DSHS Finalizes Rules for State GR-Funded Women’s Health Program

As I wrote last week, HHSC announced that will wait to convert the Medicaid Women’s Health Program to a fully state-funded program. Still, the rules that would run the state-funded program exclude Planned Parenthood, jeopardizing access for so many eligible Texas women. It’s worth noting that yesterday, a Travis County judge ruled that Planned Parenthood can remain in the program for now. You can read more about that here.
CPPP had serious concerns about the program rules as initially proposed.  In addition to excluding Planned Parenthood, the largest provider of services in WHP, the proposed rule placed onerous restrictions on participating providers that would have dramatically reduced the number of providers who would participate in program, leaving eligible women without access to check-ups, family planning, and contraception.  The final rules removed the gag rule that would have kept doctors from talking about abortion with their patients, even women who are not enrolled in WHP.
One thing that didn’t change in the final rules is the exclusion of Planned Parenthood.

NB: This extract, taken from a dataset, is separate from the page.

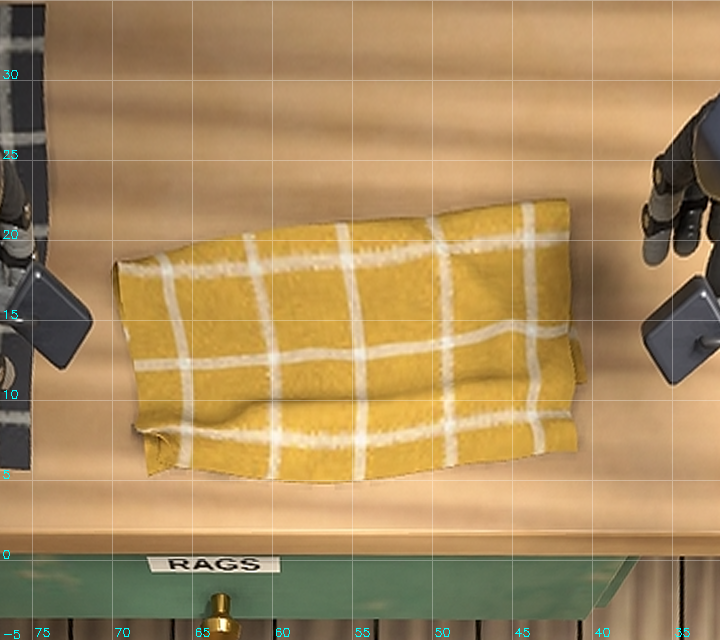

Research shows providers that would remain in the program would not have the capacity to care for the tens of thousands of former Planned Parenthood clients.
Key changes to the final rules:
Changes to the rules as adopted for the DSHS fully GR-funded Texas Women’s Health Program

  • The fiscal note (cost projection) was updated to show the 5-year costs of program (the rules no longer assume an adult Medicaid expansion will replace WHP in 2014).  TWHP is projected to cost about $45 million in state GR per year.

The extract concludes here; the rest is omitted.